- Born: 1 July 1927 England
- Died: 15 July 1997 (aged 70) England
- Scientific career
- Fields: Palaeontology

= Alan J. Charig =

British palaeontologist

Alan Jack Charig (1 July 1927 – 15 July 1997) was an English palaeontologist and writer who popularised his subject on television and in books at the start of the wave of interest in dinosaurs in the 1970s.

Charig was, though, first and foremost a research scientist in the Department of Palaeontology at the Natural History Museum, London. There he worked on dinosaurs and their immediate Triassic ancestors, but also studied creatures as varied as limbless amphisbaenians (worm-lizards) and a Fijian gastropod, Thatcheria.

== Biography ==

Charig was educated at The Haberdashers' Aske's Boys' School, an independent school (at that time in Hampstead), and Emmanuel College, Cambridge. His university education was interrupted by National Service in the Royal Armoured Corps, first as a tank driver and, after volunteering for an Inter-Services Russian language course at Cambridge, as a Russian interpreter in Germany, from 1946 to 1948.

On graduating in Zoology in 1951, Charig took a doctorate at Cambridge, supervised by the late Francis Rex Parrington. His subject was Triassic archosaurs of Tanganyika.

After a short spell as lecturer in Zoology in the Gold Coast (now Ghana), in 1957 Charig took up a post in Invertebrate palaeontology at the Natural History Museum. He remained at the museum for the rest of his career, becoming Curator of Fossil Reptiles and Birds in 1961, and Principal Scientific Officer in 1964.

Life at the museum suited Charig well. He enjoyed meeting the public, especially children, and was an entertaining lecturer. He was known to write detailed letters in response to written questions and ideas from member of the public, again particularly children.

He wrote and presented a 10-part series on vertebrate palaeontology, Before the Ark (1973) on BBC television, and wrote the accompanying book. His second semi-popular book, A New Look at the Dinosaurs (1979), had an even greater impact and was translated into several languages.

Charig also planned exhibitions, notably in the museum's Fossil Mammal Gallery between 1970 and 1988. He retained his fluency in Russian from his Army days and gave classes in conversational Russian for his colleagues.

Despite long periods of poor health, Charig made many original scholarly contributions to dinosaur science, including an hypothesis to explain the unusual pelvic structure in plant-eating dinosaurs, which he referred to informally as "the femur-knocking-on-the-pubis problem".

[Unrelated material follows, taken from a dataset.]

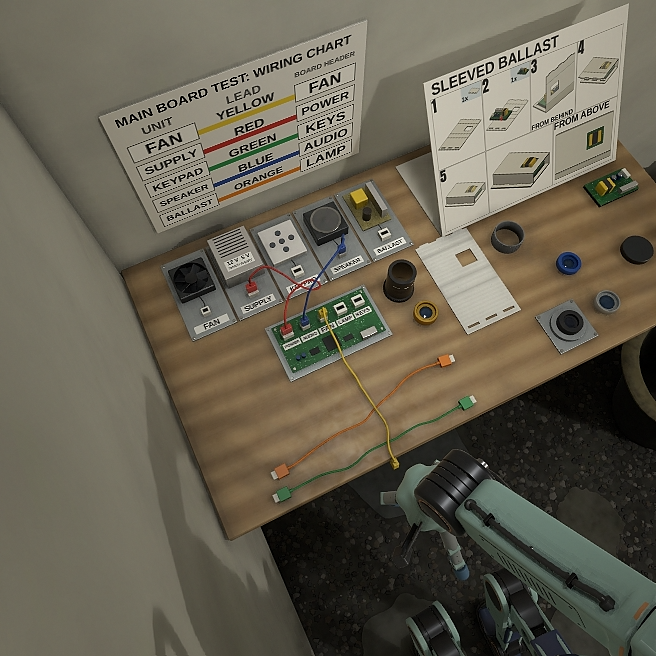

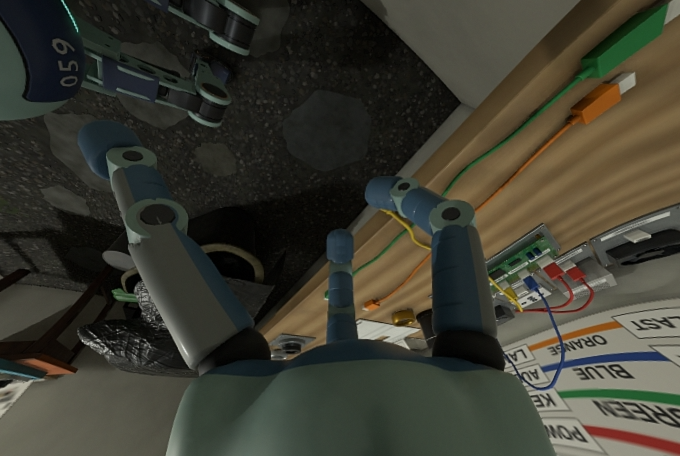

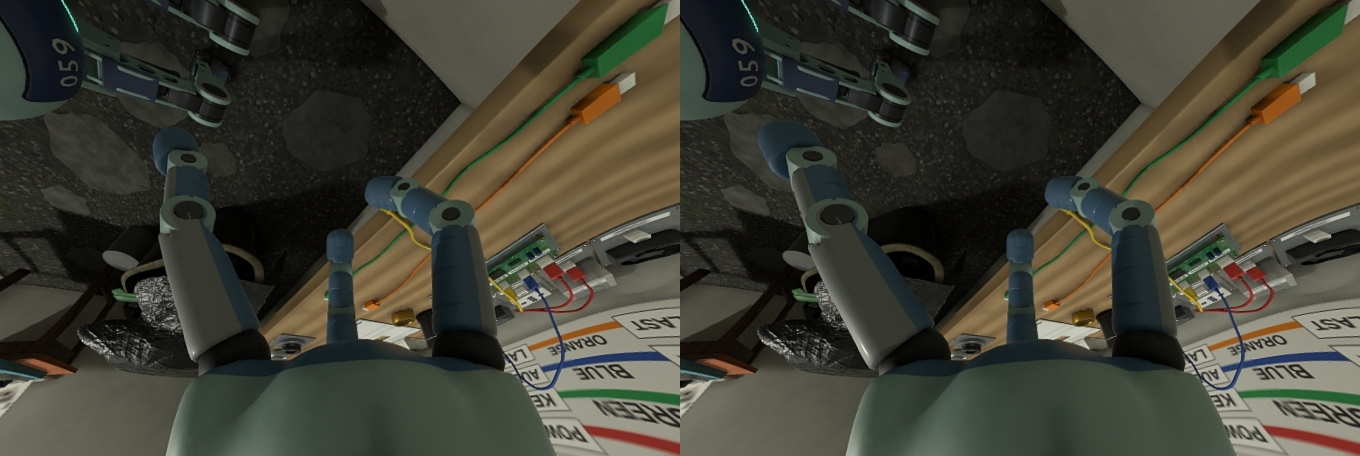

In the mid-1980s, he found himself defending the museum's most famous fossil, the earliest known bird, Archaeopteryx, the authenticity of which was challenged by Sir Fred Hoyle. Charig responded with a characteristically robust refutation.

Charig loved travel; he climbed mountains in Peru and visited Timbuktu in a Morris Minor. He led museum expeditions to Zambia and Tanzania in 1963, to Lesotho in 1966 (discovering the oldest articulated fossil mammal skeleton in Early Jurassic rocks), and in 1978 to the Early Cretaceous of Queensland (turning up one of the earliest herrings).

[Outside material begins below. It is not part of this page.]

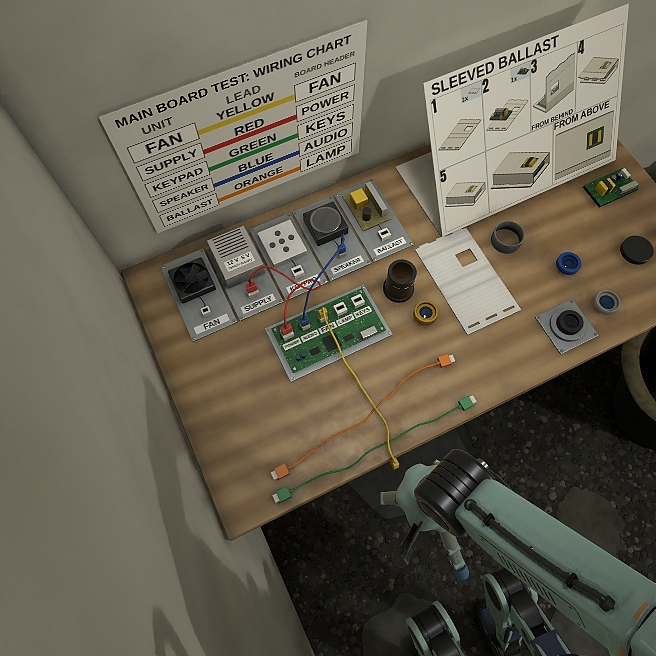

A British Council scheme afforded a privileged visit to China, in 1979. It proved the forerunner of a joint field expedition to Sichuan in 1982 by the museum and the Institute of Vertebrate Palaeontology and Palaeoanthropology, Beijing.

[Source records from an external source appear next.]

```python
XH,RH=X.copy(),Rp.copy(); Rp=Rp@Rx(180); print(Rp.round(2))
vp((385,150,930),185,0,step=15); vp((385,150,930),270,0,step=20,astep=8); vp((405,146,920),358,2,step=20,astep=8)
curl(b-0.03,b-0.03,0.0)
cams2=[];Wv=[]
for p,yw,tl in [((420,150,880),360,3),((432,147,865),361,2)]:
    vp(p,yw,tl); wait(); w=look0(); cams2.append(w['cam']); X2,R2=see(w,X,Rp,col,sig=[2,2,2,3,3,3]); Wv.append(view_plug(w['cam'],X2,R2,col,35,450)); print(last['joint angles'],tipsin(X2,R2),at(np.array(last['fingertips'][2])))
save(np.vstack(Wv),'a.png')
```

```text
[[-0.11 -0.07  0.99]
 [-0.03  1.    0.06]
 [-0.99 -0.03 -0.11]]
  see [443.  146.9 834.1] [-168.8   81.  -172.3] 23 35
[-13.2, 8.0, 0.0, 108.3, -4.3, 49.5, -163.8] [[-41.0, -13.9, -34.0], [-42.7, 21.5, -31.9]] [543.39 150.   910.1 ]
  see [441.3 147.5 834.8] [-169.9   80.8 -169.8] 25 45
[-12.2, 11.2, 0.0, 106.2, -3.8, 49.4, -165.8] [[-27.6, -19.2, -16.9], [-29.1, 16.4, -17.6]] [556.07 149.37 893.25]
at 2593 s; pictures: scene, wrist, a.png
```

A brick-pit near Ockley, in Surrey, England – provided Charig with one of the most notable research project of his career. He excavated Baryonyx walkeri, a fish-eating dinosaur from the Early Cretaceous Period.

After his retirement in 1987, Charig continued his research work at the Natural History Museum. At this period he also took up a two-month research fellowship awarded by the Japan Society for the Promotion of Science. In 1995, he went on an arduous tour of fossil sites throughout Argentina.

His final scientific publication, a monograph on the Surrey dinosaur Baryonyx, of which he was the senior author, was published at the end of June 1997. At the time of his death, two weeks later, Charig was working on several long-standing projects, notably the description of one of the earliest plant-eating dinosaurs, Scelidosaurus, from Dorset, England. A modern description of this genus only materialised in 2020.